Whether you drink tea as you go, or celebrate on the summit with a hot chocolate, the Bedouins are there every step of the way to make sure you’re safe and warm.

Sharm El-Sheikh

Coming from tranquil Nuweiba or Dahab, Sharm El-Sheikh seems like a little bit of a mess– everyone is selling something, there are neon signs everywhere, and the streets are lined with loud and smoky cafes. But, venture down to the beachfront promenade of Naama Bay, or the area of ‘Soho’ to find quiet restaurants and beautiful beaches, away from the chaos. Sharm El-Sheikh is full of luxurious all-inclusive hotels, which are surprisingly affordable.

Underwater is the real beauty of Sharm: 30-40 minutes by boat from the city there are dozens of incredible SCUBA/snorkeling sites. From the Straits of Tiran and Sanafir (technically part of Saudi Arabia) to the Ras Mohammad national park at the very tip of Sinai, the brilliant coral reefs of Sharm El-Sheikh are teeming with fish, rays, and eels and in the warmer seasons, larger aquatic life such as sharks.
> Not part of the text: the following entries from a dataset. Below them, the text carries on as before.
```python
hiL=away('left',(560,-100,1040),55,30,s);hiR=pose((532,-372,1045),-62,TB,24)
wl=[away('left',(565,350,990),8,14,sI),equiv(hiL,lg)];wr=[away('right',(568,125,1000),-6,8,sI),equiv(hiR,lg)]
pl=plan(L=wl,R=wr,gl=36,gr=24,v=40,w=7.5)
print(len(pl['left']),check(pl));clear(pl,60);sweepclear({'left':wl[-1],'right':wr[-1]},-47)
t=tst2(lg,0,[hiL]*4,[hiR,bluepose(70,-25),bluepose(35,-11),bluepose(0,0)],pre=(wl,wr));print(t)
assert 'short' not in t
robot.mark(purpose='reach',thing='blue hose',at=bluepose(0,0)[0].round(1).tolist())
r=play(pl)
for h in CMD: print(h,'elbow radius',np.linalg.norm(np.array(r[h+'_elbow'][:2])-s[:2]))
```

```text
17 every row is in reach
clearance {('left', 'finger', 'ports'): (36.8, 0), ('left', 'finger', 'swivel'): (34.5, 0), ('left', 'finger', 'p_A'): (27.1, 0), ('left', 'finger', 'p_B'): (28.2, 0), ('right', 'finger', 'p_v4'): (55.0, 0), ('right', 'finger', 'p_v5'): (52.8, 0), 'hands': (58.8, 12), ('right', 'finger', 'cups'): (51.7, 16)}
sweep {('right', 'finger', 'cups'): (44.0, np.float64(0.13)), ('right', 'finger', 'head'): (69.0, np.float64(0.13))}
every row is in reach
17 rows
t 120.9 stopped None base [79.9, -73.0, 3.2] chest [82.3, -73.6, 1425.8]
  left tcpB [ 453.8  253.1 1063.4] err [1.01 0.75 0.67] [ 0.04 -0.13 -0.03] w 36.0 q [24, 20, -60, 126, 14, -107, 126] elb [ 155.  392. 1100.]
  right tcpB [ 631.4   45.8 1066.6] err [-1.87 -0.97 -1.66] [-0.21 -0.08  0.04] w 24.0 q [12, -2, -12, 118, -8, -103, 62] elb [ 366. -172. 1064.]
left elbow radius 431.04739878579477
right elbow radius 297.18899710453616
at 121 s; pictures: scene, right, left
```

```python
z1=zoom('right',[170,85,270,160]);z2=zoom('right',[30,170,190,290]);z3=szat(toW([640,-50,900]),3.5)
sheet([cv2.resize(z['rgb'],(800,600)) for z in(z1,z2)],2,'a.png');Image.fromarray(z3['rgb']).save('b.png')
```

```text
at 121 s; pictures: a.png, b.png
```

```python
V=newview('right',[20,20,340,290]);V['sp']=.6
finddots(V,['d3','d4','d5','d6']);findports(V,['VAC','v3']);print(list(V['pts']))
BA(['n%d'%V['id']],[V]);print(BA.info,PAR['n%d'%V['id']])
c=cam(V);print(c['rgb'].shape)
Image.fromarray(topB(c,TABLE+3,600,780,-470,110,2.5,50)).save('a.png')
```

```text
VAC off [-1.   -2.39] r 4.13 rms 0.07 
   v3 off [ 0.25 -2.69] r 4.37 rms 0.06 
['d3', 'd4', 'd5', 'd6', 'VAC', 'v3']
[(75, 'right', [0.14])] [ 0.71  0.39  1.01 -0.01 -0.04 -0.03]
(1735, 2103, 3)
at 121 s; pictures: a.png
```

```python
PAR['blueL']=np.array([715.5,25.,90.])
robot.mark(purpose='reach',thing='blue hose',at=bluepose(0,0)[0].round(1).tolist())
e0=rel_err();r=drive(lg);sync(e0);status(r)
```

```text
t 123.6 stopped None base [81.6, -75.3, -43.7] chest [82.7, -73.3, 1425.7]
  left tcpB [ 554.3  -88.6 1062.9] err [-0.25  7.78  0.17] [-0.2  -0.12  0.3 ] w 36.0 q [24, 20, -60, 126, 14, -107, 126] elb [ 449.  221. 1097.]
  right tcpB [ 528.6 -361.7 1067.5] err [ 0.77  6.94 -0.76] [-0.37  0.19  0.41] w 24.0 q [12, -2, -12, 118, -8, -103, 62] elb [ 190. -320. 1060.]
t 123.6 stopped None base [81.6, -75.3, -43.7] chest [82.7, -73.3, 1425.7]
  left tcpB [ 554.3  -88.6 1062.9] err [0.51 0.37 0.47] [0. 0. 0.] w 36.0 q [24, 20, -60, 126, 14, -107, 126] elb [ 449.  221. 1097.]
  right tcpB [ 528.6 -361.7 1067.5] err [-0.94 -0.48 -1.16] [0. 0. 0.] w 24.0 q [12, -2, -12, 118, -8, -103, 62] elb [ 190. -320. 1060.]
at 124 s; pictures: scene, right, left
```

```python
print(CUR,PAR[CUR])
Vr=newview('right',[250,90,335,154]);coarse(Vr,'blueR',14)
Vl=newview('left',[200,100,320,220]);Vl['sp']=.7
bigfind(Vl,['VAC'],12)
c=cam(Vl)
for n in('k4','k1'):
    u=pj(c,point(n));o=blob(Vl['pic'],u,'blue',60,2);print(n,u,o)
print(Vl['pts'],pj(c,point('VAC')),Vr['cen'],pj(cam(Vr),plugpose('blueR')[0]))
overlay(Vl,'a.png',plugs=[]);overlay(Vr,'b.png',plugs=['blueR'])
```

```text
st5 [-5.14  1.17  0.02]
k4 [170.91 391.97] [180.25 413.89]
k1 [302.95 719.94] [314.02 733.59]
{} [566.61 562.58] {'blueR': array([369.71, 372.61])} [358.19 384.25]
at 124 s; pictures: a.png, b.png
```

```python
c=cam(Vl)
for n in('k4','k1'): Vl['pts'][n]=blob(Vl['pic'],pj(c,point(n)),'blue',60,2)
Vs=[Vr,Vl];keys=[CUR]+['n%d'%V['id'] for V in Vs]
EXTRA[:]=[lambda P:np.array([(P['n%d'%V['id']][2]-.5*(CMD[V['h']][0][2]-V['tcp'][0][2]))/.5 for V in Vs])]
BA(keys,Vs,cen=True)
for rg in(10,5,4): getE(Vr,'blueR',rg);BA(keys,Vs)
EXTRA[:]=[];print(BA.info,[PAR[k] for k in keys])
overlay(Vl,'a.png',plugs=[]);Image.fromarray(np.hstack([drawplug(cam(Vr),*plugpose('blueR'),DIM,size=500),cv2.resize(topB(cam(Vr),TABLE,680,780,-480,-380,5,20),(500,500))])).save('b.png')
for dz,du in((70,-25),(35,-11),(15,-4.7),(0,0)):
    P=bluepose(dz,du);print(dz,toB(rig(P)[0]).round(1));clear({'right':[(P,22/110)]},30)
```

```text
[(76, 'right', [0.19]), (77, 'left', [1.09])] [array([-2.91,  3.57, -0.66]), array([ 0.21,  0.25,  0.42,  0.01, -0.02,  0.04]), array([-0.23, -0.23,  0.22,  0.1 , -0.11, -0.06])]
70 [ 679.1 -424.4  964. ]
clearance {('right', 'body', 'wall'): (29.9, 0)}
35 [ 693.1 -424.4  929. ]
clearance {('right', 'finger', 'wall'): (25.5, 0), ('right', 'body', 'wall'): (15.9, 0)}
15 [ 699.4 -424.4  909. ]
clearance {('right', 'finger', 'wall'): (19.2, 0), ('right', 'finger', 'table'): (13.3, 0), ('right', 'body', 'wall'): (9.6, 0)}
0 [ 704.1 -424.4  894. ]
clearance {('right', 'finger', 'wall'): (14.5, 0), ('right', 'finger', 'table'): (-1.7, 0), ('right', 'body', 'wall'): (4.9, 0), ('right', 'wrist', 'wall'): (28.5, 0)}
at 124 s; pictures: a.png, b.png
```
There are several PADI-certified dive shops that offer half, full-day and also night dives. Sharm El-Sheikh is also a great place to get certified since diving prices here are still pretty inexpensive. For less than $100/day, divers can join two or three guided dives off of a large fully-staffed yacht. Full day dive trips run from 8am until 3 or 4 pm, with a chef-prepared lunch and unlimited tea.


Not a diver? Sharm El-Sheikh attracts a large Eastern European crowd and is a great place to party. There are several large outdoor nightclubs in Naama Bay, which host events with Egyptian and international artists year-round.

Whether you’re just visiting Egypt, or backpacking around the Middle East, stop by South Sinai. A short bus ride from Israel, South Sinai offers great hiking, diving, and hospitality. For a few days, or even a week, South Sinai’s cities are exceptional and affordable destinations.